Mental Health Institute of The Second Xiangya Hospital, Key Laboratory of Psychiatry and Mental Health of Hunan Province, Central South University, Changsha, 410011, Hunan, China.
BMC Psychiatry. 2013 Oct 9;13:254. doi: 10.1186/1471-244X-13-254.
Malingering detection has emerged as an important issue in clinical and forensic settings. The Structured Interview of Reported Symptoms-2 (SIRS-2) was designed to assess the feigned symptoms in both clinical and non-clinical subjects. The aim of the study was to examine the reliability and validity of the Chinese version of this scale.
Two studies were conducted to evaluate the reliability and validity of the Chinese Version of SIRS-2. In Study one, with a simulation design, the subjects included a. 40 students asked to simulate symptoms of mental illness; b. 40 general psychiatric inpatients and c. 40 students asked to reply to questions honestly. Scales scores for feigning symptoms among three groups were carried out for discriminant validity of the Chinese Version of SIRS-2. Minnesota Multiphasic Personality Inventory-2(MMPI-2) was administered in 80 undergraduate students. In Study two, with a known-groups comparison design, scales scores for feigning symptoms were compared between 20 suspected malingerers and 80 psychiatric outpatients from two forensic centers using the Chinese Version of SIRS-2.
The Chinese Version of SIRS-2 demonstrated satisfactory internal consistency in both study one and two. In study one, criterion validity of this scale was supported by its significantly positive correlation with the MMPI-2 (r = 0.282 ~ 0.481 for Infrequency), and by its significantly negative correlation with the MMPI-2 (r = -0.255 ~ -0.519 for Lie and -0.205 ~ 0.391 for Correction). Scores of 10 out of 13 subscales of the Chinese Version of SIRS-2 for simulators were significantly higher than scores of honest students and general psychiatric patients. In study two, the mean scores of the Chinese Version of 13 subscales for suspected malingerers were significantly higher than those of psychiatric outpatients. For discriminant validity, it yielded a large effect size (d = 1.80) for the comparison of the participant groups in study one and two. Moreover, the sensitivity (proportion of malingerers accurately identified by the measure) and specificity (proportion of people accurately classified as responding honestly) of the Chinese version of SIRS-2 in the detection of malingering in these two studies are acceptable.

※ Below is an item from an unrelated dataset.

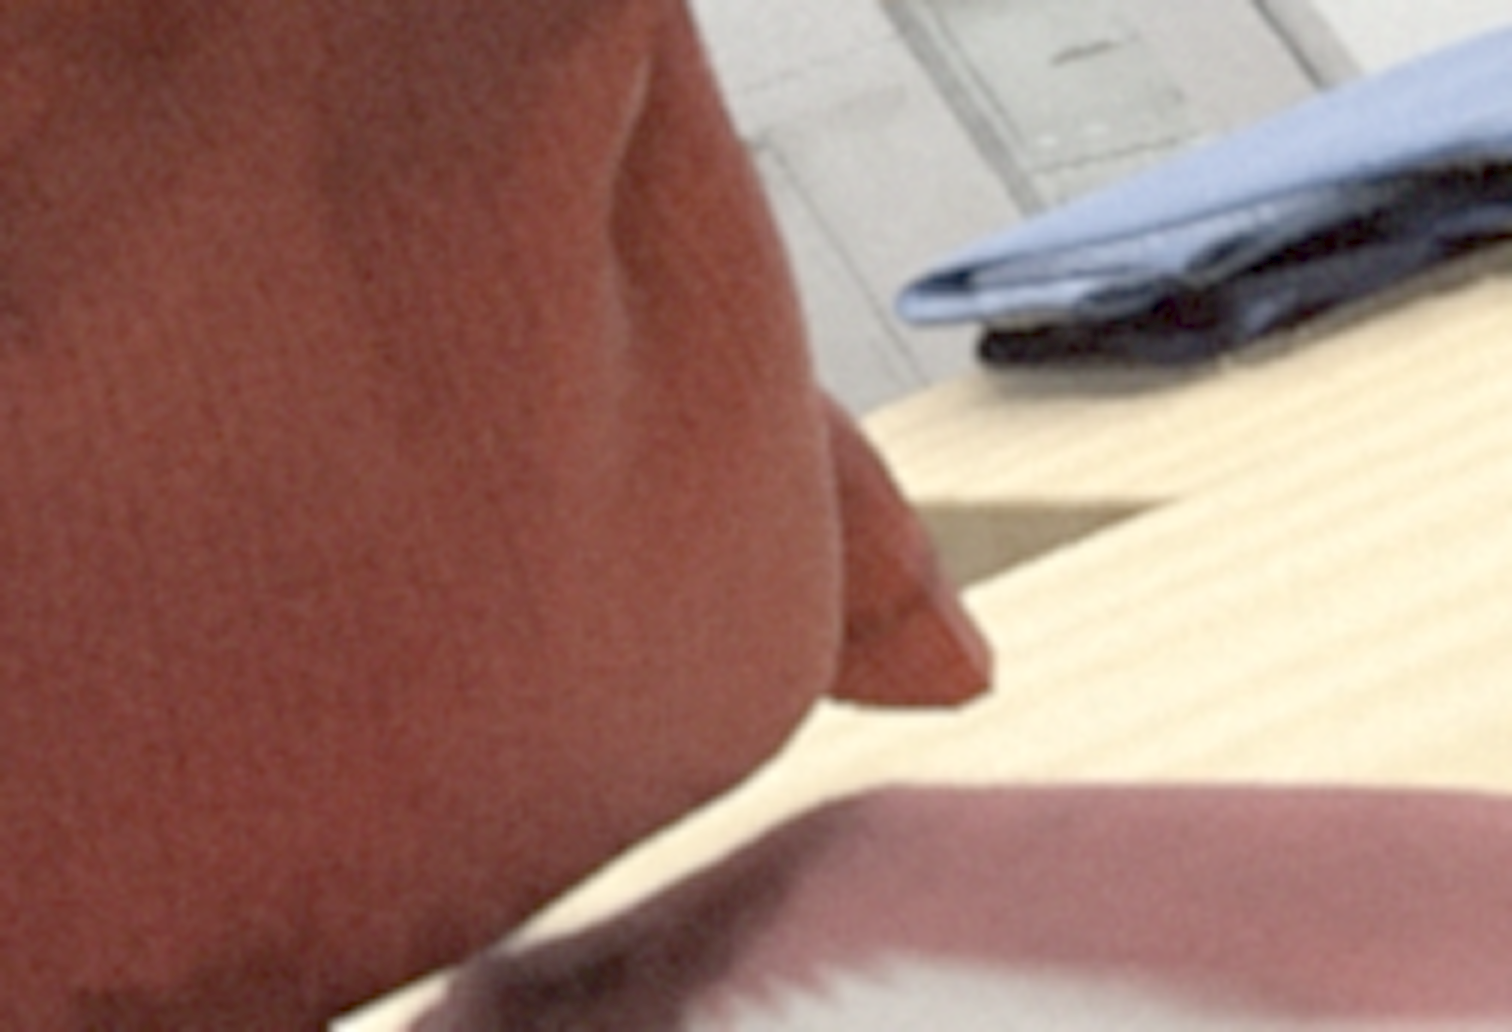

The Chinese version of the SIRS-2 has good psychometric properties and is a valid and reliable tool for detection of malingering in Chinese populations.
在临床和法医环境中,诈病检测已成为一个重要问题。症状报告结构化访谈-2 版(SIRS-2)旨在评估临床和非临床受试者的伪装症状。本研究旨在检验该量表中文版的信度和效度。

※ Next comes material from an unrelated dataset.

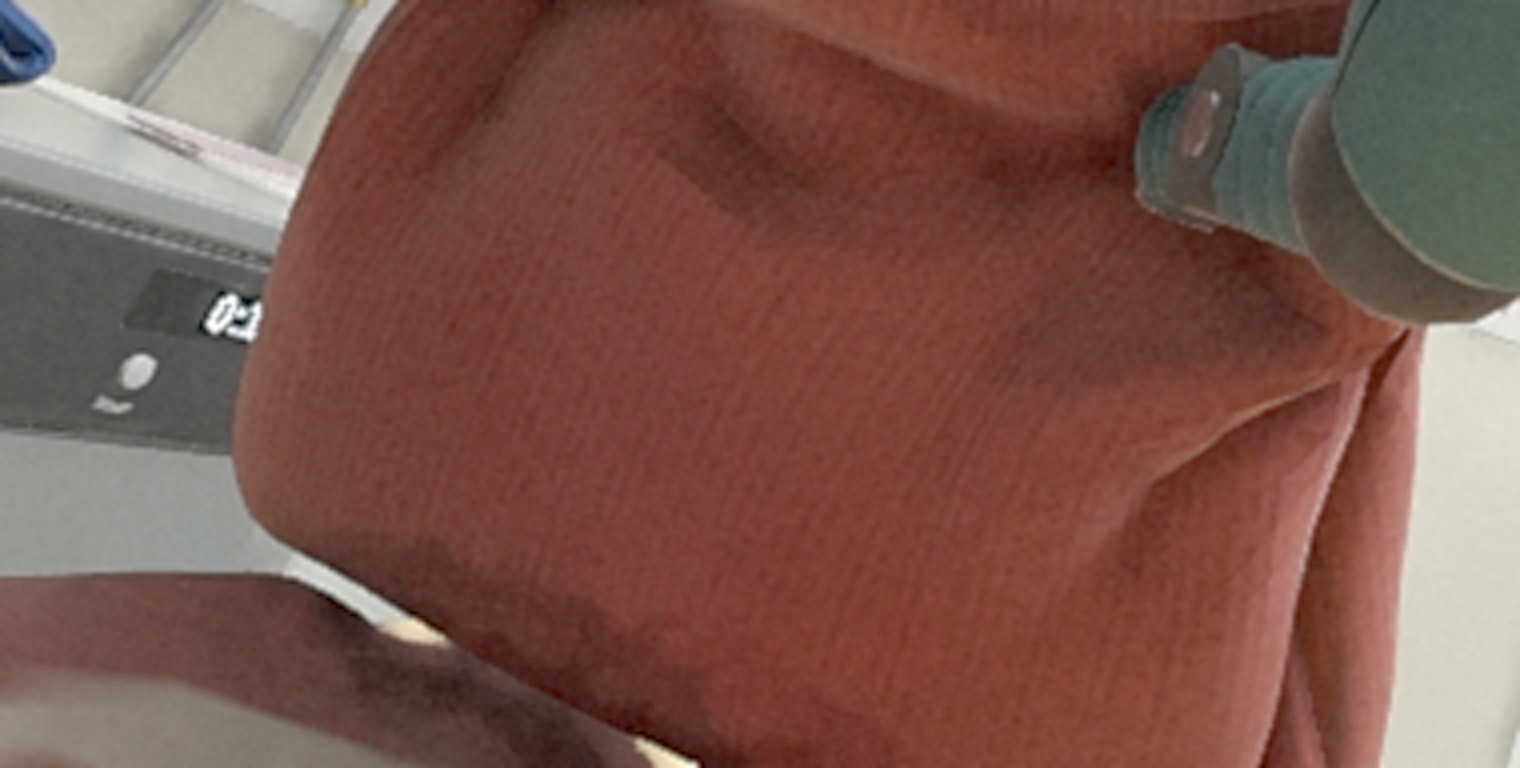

两项研究用于评估 SIRS-2 中文版的信度和效度。在研究 1 中,采用模拟设计,受试者包括:a. 40 名要求模拟精神疾病症状的学生;b. 40 名普通精神科住院患者;c. 40 名要求如实回答问题的学生。三组的伪装症状量表评分用于检验 SIRS-2 中文版的判别效度。80 名大学生接受明尼苏达多项人格问卷-2(MMPI-2)测试。在研究 2 中,采用已知组比较设计,20 名疑似诈病者和来自两个法医中心的 80 名精神科门诊患者使用 SIRS-2 中文版进行伪装症状量表评分比较。
SIRS-2 中文版在两项研究中均表现出满意的内部一致性。在研究 1 中,该量表的效标效度得到支持,与 MMPI-2 呈显著正相关(诈病维度:r=0.2820.481;效度量表:r=-0.255-0.519),与 MMPI-2 呈显著负相关(校正量表:r=-0.205~0.391)。13 个分量表中,有 10 个分量表的模拟者评分显著高于如实回答问题的学生和普通精神科患者。在研究 2 中,疑似诈病者的 13 个分量表的 SIRS-2 中文版评分均值显著高于精神科门诊患者。对于判别效度,该量表在两项研究的参与者组比较中产生了较大的效应量(d=1.80)。此外,SIRS-2 中文版在两项研究中对诈病的检出具有可接受的灵敏度(被该测量正确识别为诈病者的比例)和特异性(被正确分类为如实回答者的比例)。
SIRS-2 中文版具有良好的心理测量学特性,是一种检测中国人中诈病的有效且可靠的工具。